When Rosie's mother calls from Australia and guilt-trips her into helping out Lilian, Rosie hopes that a little distance from Gerard might make him realize how much he misses her.  So Rosie hops on a bus and heads north to the countryside to help out.  Lilian, at 87, is experiencing some health issues, but Rosie and there rest of the family had no idea that she had pretty much abandoned running the family candy shop.  When Rosie arrives, it is dusty and most of the remaining wares are well past their sell-by dates.

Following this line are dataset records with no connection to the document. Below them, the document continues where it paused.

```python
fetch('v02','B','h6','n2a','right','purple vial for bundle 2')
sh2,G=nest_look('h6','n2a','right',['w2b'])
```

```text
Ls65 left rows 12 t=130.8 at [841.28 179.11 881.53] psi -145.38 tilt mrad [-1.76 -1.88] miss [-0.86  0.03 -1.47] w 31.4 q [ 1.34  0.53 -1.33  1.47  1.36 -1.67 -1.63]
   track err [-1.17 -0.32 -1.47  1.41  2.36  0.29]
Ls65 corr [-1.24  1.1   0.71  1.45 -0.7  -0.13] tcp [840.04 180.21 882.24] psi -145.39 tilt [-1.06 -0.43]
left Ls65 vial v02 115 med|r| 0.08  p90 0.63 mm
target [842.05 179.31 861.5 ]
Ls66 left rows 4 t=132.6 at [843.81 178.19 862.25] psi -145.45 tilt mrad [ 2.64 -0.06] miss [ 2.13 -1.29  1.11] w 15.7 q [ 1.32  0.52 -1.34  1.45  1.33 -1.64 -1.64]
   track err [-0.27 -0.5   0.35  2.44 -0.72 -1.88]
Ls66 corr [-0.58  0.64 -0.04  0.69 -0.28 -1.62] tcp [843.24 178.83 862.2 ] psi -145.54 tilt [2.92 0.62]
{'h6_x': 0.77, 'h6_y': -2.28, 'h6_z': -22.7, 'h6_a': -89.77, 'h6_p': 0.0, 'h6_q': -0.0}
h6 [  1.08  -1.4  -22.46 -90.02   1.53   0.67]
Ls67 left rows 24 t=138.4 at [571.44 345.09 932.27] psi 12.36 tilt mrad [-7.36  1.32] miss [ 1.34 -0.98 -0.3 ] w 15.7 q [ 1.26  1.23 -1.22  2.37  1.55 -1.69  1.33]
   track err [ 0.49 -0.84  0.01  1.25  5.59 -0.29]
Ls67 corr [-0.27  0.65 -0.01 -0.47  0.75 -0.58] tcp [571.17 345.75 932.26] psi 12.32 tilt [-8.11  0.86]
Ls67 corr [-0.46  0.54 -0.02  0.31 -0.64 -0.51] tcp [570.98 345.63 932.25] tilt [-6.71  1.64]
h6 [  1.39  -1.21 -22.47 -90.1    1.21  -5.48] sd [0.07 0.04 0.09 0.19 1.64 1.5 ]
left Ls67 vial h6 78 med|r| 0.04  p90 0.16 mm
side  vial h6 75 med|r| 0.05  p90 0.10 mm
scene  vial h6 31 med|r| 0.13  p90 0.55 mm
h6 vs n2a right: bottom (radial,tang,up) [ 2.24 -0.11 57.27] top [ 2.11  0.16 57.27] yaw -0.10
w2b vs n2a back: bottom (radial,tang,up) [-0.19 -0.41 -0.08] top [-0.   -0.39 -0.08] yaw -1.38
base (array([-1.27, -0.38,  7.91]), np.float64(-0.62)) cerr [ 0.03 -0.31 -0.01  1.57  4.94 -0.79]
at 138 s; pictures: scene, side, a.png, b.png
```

As Rosie takes charge of Lilian's life and business, she begins to make friends in town and catches the eye of several interesting men.  Interspersed with Rosie's adventures are flashbacks of Lilian's life, explaining why she never married or left the village.  There are also plenty of comments on particular sweets as well as candy in general.  Several recipes are included so that if the lure of the sweet treats gets to be too much, you can whip some up for yourself.

I was enjoying the book and all the talk of sweets until near the end when it suddenly took a turn into teenaged romance territory.  Rosie was having her flirtations and re-examining her relationship with Gerard, but suddenly there was a lot of giggling, "you really like him, don't yous," and stern advice from matronly ladies thrown about.  When pretty much the whole village turns out to help Rosie get ready for "the ball," I realized the book was aiming for a different direction than I had thought.  It was a good enough, if predictable story, but some of the elements were just a bit too cringey for my tastes.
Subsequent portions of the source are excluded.